Everyone has a bucket list don’t they? It stands to reason therefore that there is such a thing as an anti-bucket list, ie things you don’t really ever want to experience in this humble life. Just like your bucket list can be extraordinarily long, so can your anti-bucket list – I would hazard more so. So, I thought it would be fun (or anti-fun) to concoct a top 10 list of things I don’t ever want to happen in this life.

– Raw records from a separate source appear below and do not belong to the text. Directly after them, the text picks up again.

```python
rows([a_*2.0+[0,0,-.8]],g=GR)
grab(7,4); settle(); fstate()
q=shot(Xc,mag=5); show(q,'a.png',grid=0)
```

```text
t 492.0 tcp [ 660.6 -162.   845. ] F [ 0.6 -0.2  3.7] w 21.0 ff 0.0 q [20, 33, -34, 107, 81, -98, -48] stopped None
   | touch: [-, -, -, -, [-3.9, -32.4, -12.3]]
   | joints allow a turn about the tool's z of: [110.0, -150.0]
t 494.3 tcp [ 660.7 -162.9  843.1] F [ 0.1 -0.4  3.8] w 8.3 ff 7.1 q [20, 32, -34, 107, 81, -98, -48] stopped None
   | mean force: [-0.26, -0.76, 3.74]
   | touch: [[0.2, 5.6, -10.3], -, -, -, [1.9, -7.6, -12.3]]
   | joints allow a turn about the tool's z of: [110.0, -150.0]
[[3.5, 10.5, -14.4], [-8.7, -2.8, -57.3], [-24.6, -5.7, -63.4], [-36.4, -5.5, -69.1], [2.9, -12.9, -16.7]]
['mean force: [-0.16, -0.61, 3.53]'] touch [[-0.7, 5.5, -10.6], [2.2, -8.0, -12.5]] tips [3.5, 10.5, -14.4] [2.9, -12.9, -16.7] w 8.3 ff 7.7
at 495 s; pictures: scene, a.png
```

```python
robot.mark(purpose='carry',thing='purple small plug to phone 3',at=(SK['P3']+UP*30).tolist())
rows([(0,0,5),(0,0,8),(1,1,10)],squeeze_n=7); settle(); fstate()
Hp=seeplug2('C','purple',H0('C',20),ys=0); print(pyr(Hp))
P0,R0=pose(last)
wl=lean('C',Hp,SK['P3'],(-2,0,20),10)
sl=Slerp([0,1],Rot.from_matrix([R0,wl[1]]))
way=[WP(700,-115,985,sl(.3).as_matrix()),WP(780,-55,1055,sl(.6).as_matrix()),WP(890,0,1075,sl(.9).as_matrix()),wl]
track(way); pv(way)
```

I should probably start with a little context – you see, at the weekend I experienced the rather odd and thoroughly unpleasant extraction of a tooth. Don’t get me wrong, my dentist is great, very calming and she explains everything so that even my brain cell can comprehend. The procedure itself was entirely painless courtesy of the six injections I had to the nerves leading to my molar root. What you don’t prepare for is the yanking and manipulating that occurs along with the macabre snapping of pieces of the once proud and undamaged adult tooth. Over the years, crap brushing and eating/drinking the wrong stuff gradually took its toll on this tooth to the point that eventually root canal procedures (3 in all) reduced it to a stub with a crown sat on top. For the past 2 years an infection has gradually set in and was steadily worsening to the point it was starting to damage the bone itself – not good. It’s been fun popping the bubble on my gum whenever it gets full of gunk, but my dentist explained that it really was time to get rid or suffer untold pain from abscesses and worse. Uhm, okay then. Killjoy!
So, numbed up I am invited back into the chair of doom to lose an adult tooth – that is quite sobering to be honest. You ain’t getting any more new teeth, that’s it, gone, unless of course you have the misfortune of active wisdom teeth – thankfully I don’t! So much drilling occurs as she whittles the remains of the molar away in preparation for pulling each part out one by one. At one stage a piece snapped, pinged out of my mouth and smacked against her visor! I had a strange urge to laugh there and then, but felt that could be quite detrimental to my oral health being as I had a drill being held in there. Not sure how I didn’t!
So, an hour in the chair later, I am minus one tooth and under strict instruction not to rinse or spit over the next 24 hours. Apart from fishing out two fairly large chips of tooth from my numbed mouth (quite some doing that took I can tell you!), everything seemed fine. The socket had clotted nicely she said, which I took as a good thing and the whole thing would have healed in around 10-12 weeks. Holy molars! Anyway, 2 days on and I’ve not experienced any bleeds, just the occasional jabbing throb that a dose of Paracetamol soon fixes.
So, my anti-bucket list. You know, I’ve gotten to the end of writing about my extraction regaling and I actually don’t want to consider stuff that I don’t want to happen. Amazing how a seemingly cool idea becomes one of shuddering avoidance in the space of 3 paragraphs.
Look after those Penelopes people, you only get one set!